インクルーシブデザイン部門ワークショップの開催
東京で行われた「Next Fashion Designer of Tokyo 2026」(NFDT)における「インクルーシブデザイン部門」のワークショップが、9月24日(水)に開催されました。このワークショップは、障害のある方を含め、誰もが楽しめる服作りを目指すデザイナーたちに向けて行われました。
インクルーシブファッションの重要性
当日は、一次審査を通過した学生デザイナーが自らのデザイン画を持参し、実際にワークショップに参加。特別アドバイザーとして、障害者支援団体の代表者である上原大祐氏と加藤さくら氏が招かれ、専門家の視点からの助言が行われました。
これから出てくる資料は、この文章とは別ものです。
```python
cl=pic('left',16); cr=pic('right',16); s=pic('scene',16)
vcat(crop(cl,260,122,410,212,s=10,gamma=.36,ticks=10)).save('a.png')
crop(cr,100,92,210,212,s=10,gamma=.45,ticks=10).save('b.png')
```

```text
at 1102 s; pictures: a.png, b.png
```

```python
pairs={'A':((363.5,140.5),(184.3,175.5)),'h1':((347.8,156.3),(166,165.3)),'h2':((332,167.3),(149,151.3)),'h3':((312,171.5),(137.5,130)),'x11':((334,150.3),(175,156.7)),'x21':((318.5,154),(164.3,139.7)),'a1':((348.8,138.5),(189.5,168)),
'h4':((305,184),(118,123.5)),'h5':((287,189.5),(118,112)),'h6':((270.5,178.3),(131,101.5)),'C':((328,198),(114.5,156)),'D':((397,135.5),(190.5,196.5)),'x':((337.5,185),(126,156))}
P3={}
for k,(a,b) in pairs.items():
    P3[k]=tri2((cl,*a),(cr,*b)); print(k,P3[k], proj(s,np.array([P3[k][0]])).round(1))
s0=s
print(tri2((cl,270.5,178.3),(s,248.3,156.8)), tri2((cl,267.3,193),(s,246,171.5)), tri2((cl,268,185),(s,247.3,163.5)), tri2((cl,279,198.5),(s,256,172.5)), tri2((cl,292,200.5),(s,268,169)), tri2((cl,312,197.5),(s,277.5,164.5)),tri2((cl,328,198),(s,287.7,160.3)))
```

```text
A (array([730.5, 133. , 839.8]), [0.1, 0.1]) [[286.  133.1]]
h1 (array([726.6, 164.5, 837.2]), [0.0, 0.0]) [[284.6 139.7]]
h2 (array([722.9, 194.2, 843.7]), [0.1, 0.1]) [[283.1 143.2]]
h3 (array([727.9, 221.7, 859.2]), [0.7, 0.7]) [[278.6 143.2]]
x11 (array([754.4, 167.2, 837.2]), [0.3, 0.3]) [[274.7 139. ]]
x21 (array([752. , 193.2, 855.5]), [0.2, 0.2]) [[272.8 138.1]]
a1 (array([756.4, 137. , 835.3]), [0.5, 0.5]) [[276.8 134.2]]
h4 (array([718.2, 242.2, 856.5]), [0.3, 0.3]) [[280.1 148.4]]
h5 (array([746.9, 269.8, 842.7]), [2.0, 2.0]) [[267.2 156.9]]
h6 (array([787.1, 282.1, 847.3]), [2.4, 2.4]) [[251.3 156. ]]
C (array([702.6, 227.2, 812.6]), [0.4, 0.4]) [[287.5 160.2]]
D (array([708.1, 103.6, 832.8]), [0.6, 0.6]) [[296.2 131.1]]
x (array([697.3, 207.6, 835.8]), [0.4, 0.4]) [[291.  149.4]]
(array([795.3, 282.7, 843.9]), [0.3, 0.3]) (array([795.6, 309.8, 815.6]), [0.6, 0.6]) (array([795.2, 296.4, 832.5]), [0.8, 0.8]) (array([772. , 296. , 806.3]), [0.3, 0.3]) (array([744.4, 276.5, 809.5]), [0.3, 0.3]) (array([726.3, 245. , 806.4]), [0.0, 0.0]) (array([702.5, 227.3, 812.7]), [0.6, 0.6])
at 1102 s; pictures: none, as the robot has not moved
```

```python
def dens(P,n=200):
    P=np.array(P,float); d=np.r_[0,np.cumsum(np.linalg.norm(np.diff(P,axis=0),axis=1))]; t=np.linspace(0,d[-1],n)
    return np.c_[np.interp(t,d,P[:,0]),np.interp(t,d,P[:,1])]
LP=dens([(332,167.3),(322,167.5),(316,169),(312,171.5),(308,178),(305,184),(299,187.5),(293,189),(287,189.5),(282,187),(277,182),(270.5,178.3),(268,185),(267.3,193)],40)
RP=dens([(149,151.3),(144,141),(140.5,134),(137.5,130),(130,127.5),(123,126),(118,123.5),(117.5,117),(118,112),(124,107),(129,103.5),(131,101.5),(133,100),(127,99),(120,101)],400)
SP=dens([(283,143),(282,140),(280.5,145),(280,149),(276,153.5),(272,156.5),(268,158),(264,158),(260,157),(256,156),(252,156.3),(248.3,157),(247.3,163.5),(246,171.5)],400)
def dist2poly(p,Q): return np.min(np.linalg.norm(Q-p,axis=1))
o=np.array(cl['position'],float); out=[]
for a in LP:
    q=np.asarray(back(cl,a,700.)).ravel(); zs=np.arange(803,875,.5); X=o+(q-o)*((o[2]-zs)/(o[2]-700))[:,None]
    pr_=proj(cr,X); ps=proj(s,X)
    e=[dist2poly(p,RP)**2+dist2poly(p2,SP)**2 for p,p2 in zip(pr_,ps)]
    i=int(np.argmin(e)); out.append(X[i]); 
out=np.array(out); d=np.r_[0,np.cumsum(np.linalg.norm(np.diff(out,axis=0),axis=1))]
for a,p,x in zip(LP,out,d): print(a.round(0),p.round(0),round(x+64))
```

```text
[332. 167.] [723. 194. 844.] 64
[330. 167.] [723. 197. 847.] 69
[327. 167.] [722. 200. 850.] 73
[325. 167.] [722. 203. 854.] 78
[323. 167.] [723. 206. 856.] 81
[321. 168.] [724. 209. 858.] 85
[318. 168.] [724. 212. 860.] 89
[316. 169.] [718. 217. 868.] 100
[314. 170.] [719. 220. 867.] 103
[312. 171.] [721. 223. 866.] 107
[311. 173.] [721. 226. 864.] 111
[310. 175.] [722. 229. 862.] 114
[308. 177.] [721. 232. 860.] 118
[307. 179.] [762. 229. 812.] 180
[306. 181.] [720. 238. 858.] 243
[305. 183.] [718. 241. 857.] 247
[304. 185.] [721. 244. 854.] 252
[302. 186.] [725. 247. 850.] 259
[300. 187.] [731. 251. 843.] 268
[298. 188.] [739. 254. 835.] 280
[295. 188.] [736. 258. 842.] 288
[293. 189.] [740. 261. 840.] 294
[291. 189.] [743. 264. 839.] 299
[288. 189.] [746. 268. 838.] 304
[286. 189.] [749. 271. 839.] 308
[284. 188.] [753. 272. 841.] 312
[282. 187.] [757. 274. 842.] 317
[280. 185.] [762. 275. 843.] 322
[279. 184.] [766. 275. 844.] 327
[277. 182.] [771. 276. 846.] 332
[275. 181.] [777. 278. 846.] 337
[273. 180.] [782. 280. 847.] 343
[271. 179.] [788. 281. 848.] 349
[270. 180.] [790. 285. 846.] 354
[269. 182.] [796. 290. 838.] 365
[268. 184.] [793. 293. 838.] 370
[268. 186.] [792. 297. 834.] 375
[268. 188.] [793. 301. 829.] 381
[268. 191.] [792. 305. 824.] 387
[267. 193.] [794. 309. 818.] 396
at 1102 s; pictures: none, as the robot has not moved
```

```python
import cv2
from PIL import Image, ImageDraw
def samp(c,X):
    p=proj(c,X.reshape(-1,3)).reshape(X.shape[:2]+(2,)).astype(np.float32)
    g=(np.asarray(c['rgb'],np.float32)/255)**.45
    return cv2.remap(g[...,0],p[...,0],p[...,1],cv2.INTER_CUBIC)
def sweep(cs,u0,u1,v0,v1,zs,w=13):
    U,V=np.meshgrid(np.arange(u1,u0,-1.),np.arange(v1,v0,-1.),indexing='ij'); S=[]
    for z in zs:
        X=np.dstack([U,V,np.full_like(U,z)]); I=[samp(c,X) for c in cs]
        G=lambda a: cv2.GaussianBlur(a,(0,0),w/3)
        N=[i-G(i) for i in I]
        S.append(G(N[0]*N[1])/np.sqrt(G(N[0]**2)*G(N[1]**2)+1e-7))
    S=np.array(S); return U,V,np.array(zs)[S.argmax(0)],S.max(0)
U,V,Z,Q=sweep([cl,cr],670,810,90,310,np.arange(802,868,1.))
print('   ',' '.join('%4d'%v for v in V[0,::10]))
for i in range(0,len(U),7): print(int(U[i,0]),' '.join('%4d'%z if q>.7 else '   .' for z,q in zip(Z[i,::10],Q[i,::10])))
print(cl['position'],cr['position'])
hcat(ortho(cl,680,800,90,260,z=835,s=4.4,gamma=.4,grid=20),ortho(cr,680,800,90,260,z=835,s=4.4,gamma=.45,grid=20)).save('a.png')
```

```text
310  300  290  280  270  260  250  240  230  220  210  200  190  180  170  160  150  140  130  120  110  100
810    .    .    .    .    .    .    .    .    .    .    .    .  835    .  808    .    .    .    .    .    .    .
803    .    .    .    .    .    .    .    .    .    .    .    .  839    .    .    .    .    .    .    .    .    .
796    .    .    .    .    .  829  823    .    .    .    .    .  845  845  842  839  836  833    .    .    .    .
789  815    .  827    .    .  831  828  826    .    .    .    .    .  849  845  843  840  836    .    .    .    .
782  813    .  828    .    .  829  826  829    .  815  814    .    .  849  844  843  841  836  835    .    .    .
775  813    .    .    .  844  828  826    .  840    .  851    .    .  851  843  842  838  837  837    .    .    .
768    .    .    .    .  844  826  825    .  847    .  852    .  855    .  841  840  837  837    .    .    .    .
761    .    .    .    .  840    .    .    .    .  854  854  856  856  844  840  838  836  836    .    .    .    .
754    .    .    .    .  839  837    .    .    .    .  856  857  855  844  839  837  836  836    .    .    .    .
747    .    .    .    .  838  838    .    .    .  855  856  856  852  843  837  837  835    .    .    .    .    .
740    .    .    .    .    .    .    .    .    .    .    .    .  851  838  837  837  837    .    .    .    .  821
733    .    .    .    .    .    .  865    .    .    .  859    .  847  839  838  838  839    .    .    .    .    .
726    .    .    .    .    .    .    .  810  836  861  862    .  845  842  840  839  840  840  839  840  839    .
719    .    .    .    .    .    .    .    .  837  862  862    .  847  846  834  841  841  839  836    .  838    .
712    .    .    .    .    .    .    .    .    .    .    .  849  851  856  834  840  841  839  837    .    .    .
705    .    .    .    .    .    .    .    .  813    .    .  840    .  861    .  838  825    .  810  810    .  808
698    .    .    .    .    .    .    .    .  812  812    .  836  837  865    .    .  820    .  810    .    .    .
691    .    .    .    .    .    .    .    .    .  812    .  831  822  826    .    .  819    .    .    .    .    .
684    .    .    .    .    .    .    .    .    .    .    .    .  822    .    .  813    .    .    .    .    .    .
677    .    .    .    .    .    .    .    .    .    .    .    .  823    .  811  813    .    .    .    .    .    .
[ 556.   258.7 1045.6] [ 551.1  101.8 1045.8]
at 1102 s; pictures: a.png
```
上原氏は、「日本には障害当事者が不在のデザインがまだ多い。今日、参加者は障害当事者と一緒にデザインするという視点を考えてほしい」とコメント。彼はまた、インクルーシブデザインが全ての人々の困りごとを解決する手段であることを強調しました。加藤氏は、障害を持つ方を起点としたデザインが、障害がない方にも快適さを提供することを具体例を挙げて解説しました。
ユーザー視点のニーズを吸収
さらに、このワークショップでは障害当事者と直接意見交換を行い、学生たちはその貴重な声をデザインに活かす場が設けられました。
視覚に障害のある参加者からは、「触ってわかりやすいワンポイントがあると嬉しい」との要望が寄せられ、シンプルな選択からカラフルなものへの挑戦を希望する声もありました。また、車椅子ユーザーからは、袖の素材がもたらす実際の使用感についての意見があったなど、実際の経験に基づく声が集まりました。学生たちはこうしたリアルなニーズを真剣に受け止め、デザインの改善に向けて思考を深めている様子でした。
受講後の展望
得られた知見をもとに、参加した学生たちは今後の二次審査へ向け、自身の作品制作へと移行していきます。このワークショップを通じて、インクルーシブであることの重要性を改めて認識し、デザイン活動がより多様なニーズを反映することが期待されます。
NFDTとは?
「Next Fashion Designer of Tokyo」は、東京を国際的なファッションの中心地として位置づけるために立ち上げられたファッションコンクールです。参加者には世界で活躍するデザイナーの指導を受けられる機会が提供されており、クリエイティブな体験が得られます。今年度も多くのエントリーが集まり、最終的には選ばれた作品がパリファッションウィークで発表されるなど、国際的なステージでの活躍が期待されています。
このように、学生たちが実際のニーズを反映させたファッションデザインを通じて、社会全体にインクルーシブな意識を広めることが大いに期待される、非常に意義のあるワークショップとなりました。